Парижский воздух свеж и чист — пахнет дождиком и опавшими листьями. На влажной мостовой дрожат отблески огней витрин на противоположной стороне улицы. Я стою, дыша всей грудью, и вдруг бросаюсь бежать. Я бегу, как ребенок, которому не терпится получить подарок. Не знаю, почему я вдруг так заторопилась, но я спешу. Меня ждут жизнь и любовь, и я должна быть с ними. Домой! Я еду домой.

Ноябрь 1990 года

Полумрак морга — безмолвный холод. Я стою возле открытого гроба и смотрю вниз. Осторожно кладу рядом с ней ее маленькую замшевую сумочку с дорожными мелочами. Впереди у нее долгое путешествие, и они могут ей понадобиться. Какая она маленькая — эта сила, управлявшая моей жизнью: точно ребенок в белом атласном саване… полная беззащитность; горе душит меня, и я выбегаю на солнечный свет.

Дитрих дождалась своих похорон. Нет колонны легионеров, нет разноцветных бутоньерок для давно отвергнутых любовников; муж, «который все знал», давно умер, как и многие из ее возлюбленных. Однако ее гроб, задрапированный французским флагом, установлен перед алтарем ее любимой святой Мадлен, многочисленные военные награды лежат с ней рядом, и «продавщицы оплакивают Мадам» — как и тысячи других людей, пришедших отдать ей последние почести.

Еще остается исполнить одно желание…

— Шёнеберг — там похоронена моя мать… Теперь, когда стена разрушена и Берлин снова нормальный город, можно бы туда поехать…

Она не договаривает мысль до конца; это как будто вопрос, на который трудно ответить.

— Мэсси, говорю я, почти не задумываясь, — ты знаешь, что можешь вернуться. Наденешь для маскировки черный парик, мы поедем на поезде… никто нас не подловит!
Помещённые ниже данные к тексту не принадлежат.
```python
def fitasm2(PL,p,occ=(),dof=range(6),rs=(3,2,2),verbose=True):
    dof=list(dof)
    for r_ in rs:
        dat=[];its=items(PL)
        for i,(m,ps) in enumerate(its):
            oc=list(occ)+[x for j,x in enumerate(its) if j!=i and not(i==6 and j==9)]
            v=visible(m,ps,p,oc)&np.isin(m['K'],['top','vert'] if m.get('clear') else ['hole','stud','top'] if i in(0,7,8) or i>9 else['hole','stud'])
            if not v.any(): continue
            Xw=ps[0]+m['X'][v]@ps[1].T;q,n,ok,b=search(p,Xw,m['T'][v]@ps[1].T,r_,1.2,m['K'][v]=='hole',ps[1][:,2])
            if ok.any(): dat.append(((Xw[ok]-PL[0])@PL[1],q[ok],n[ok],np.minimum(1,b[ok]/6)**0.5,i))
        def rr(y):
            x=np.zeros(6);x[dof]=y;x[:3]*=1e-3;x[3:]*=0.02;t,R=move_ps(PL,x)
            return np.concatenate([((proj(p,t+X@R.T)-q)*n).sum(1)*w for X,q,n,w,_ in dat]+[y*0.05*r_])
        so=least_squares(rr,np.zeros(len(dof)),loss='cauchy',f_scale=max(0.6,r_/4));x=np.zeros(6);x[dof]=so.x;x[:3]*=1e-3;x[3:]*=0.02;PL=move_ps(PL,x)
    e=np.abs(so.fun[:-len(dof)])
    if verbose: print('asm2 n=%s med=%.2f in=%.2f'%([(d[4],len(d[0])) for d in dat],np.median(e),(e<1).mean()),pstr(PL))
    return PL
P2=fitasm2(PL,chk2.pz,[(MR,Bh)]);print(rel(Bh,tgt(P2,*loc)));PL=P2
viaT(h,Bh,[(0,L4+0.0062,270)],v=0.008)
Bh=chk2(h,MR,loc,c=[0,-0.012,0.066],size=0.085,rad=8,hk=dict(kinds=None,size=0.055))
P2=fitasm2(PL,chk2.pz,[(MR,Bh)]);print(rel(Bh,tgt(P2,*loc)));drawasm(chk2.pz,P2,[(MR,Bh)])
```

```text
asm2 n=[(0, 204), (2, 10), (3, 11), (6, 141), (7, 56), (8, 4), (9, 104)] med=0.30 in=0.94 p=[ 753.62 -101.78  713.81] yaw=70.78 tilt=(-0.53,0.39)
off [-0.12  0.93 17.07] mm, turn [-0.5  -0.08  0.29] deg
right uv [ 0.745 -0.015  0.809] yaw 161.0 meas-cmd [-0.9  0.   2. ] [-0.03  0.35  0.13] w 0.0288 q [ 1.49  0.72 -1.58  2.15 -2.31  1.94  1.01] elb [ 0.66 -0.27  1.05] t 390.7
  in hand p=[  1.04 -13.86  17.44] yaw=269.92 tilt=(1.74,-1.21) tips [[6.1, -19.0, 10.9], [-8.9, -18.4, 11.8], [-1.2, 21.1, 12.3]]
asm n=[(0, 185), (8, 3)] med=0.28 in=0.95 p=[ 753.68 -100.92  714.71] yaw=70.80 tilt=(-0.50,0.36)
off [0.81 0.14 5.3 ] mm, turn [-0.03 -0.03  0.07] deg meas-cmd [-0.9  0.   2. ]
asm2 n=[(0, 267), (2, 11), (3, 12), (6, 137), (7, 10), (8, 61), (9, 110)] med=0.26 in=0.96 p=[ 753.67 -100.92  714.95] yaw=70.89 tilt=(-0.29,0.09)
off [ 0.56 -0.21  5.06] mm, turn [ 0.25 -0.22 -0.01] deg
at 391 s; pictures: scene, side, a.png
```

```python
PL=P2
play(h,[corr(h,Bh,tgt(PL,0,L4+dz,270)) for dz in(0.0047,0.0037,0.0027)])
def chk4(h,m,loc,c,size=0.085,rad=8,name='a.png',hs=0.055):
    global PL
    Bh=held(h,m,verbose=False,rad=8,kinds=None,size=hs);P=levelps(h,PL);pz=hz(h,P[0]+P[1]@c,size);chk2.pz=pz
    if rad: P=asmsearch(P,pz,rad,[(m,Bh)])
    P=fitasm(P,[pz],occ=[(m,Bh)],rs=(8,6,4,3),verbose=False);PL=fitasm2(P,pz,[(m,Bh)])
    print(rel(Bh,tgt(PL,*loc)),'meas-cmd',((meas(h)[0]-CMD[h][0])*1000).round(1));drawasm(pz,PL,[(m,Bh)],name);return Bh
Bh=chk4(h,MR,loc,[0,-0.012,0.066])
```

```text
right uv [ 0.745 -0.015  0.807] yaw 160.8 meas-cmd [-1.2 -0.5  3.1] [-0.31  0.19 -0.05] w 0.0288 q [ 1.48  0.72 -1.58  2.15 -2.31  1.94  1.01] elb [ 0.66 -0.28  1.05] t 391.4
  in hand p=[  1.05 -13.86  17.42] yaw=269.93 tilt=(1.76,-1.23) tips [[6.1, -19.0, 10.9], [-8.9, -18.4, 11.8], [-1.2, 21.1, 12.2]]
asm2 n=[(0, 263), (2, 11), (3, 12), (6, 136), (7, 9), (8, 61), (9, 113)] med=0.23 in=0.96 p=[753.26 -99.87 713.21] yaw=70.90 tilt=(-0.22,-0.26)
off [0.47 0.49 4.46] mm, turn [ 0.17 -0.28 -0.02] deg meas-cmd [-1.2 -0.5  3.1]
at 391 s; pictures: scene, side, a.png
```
— НЕТ! На поезде в каталке? Всю дорогу? А потом, чтобы поехать на кладбище, влезать и вылезать из такси? Нет! Эти мерзавцы все разнюхают и разыщут нас… Нет, слишком поздно, FINITO! — В голосе опять звучит тоска.

Теперь она в безопасности. Оцинкованный гроб — надежное убежище. Ни одна вспышка не осветит ее лица… вот сейчас… сейчас она наконец может вернуться домой.

Перед тем, как отправиться в путь, трехцветный флаг убирают и заменяют государственным флагом США. Это специально для меня: нужно — пусть это и эгоистическое желание — продемонстрировать всему миру, что Марлен Дитрих — американская гражданка, несмотря на все ее романтические привязанности.

Гроб обвязывают веревками, звездно-полосатое полотнище хлопает по бокам. Он стоит среди багажа живых — четкий контур на фоне заходящего солнца — и для меня становится символом всех задрапированных флагами гробов, которые в укромном уголке летного поля ждут, когда их отправят обратно домой, — и я плачу, глядя, как ее вносят в чрево самолета.

Шёнеберг, испещренный солнечными пятнами, спокойный городок в стране, где солнце — редкость. Идиллический сад, будто нарочно придуманный для возвращения романтической девочки.

Моя мать спит под ковром из ландышей… Я делаю несколько шагов, отделяющих ее от ее матери. Я стою возле бабушкиной могилы, и меня душат слезы. Мне так много нужно ей сказать, и слов из моего детства недостаточно — я ведь хочу сказать бабушке, что вернула ей ее дитя, которое мне доверили очень давно, вернула, чтобы она снова ее любила и, возможно, даже простила за то, что ее дочь причиняла боль тем, кто в ней так нуждался.

Я только шепчу: «Будь к ней добра. Ей нужно, чтобы ты была к ней добра», — и плачу обо всей потерянной любви, которую нельзя вернуть, и оставляю их, чтобы они вместе продолжали свой путь.